Jonas G. Matt

I am a second-year PhD candidate in Florian Dörfler’s group at the Automatic Control Laboratory (IfA) of ETH Zürich, with Saverio Bolognani and Giuseppe Belgioioso as additional mentors.

In my research, I aim to appy tools from control theory, game theory, and optimization to understand and shape the behavior of strategic agents in complex systems such as power grids.

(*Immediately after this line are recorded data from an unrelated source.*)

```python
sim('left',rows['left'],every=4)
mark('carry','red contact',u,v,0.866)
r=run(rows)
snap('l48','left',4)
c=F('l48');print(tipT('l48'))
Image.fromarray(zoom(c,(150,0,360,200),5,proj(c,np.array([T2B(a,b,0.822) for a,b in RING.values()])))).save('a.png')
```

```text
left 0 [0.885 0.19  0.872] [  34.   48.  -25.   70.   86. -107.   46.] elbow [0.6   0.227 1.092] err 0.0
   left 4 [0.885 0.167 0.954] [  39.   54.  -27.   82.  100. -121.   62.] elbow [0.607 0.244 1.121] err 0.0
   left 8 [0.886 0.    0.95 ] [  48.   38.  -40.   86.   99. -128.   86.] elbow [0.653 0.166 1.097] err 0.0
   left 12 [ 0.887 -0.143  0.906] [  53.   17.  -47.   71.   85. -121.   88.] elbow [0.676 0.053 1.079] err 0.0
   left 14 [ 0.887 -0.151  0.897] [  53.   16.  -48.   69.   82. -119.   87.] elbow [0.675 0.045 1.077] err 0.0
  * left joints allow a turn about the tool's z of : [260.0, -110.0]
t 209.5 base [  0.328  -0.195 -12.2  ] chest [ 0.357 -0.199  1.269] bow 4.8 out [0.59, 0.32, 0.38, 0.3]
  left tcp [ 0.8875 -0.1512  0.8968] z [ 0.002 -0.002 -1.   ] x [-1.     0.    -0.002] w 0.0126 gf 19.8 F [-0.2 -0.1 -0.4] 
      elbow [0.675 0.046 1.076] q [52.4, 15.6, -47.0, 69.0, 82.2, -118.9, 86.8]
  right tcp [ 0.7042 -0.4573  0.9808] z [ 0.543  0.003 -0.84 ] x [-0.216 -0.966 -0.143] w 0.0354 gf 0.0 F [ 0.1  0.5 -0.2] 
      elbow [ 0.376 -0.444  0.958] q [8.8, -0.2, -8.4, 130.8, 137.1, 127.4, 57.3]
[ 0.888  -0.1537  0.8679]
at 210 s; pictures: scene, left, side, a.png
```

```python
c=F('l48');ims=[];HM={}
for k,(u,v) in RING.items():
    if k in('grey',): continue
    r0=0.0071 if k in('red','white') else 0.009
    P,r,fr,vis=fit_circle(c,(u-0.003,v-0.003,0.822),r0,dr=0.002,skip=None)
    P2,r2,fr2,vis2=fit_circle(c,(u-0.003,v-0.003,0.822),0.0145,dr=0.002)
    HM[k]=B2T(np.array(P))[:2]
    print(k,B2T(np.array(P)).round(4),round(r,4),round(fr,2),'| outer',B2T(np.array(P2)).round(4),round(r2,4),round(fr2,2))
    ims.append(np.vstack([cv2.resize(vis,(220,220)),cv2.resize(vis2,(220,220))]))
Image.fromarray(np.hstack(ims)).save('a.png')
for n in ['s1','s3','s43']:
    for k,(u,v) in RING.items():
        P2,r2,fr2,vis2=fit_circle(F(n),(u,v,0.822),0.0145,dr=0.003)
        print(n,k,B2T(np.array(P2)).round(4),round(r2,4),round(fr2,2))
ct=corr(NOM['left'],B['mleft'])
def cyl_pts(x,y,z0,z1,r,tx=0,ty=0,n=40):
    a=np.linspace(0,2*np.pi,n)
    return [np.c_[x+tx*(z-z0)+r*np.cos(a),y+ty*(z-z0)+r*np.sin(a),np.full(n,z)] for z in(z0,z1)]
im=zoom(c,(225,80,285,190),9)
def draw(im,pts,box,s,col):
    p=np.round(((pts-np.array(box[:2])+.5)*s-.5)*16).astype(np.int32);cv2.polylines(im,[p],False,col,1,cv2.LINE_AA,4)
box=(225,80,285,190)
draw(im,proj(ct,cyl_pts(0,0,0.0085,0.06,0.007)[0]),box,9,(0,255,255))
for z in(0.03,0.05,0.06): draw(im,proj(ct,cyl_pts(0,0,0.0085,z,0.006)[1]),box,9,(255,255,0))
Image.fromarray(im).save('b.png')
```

I am currently working on two main threads: developing “functional” incentive mechanisms for procuring control services (see here), and inverse optimization methods for learning agent behavior from observed decisions.

My previous work has ranged from controlling the continuum physics of soft robots to real-time voltage control in power grids. Outside academia, I have gained professional experience in data analytics, renewable energy systems, and IoT technologies.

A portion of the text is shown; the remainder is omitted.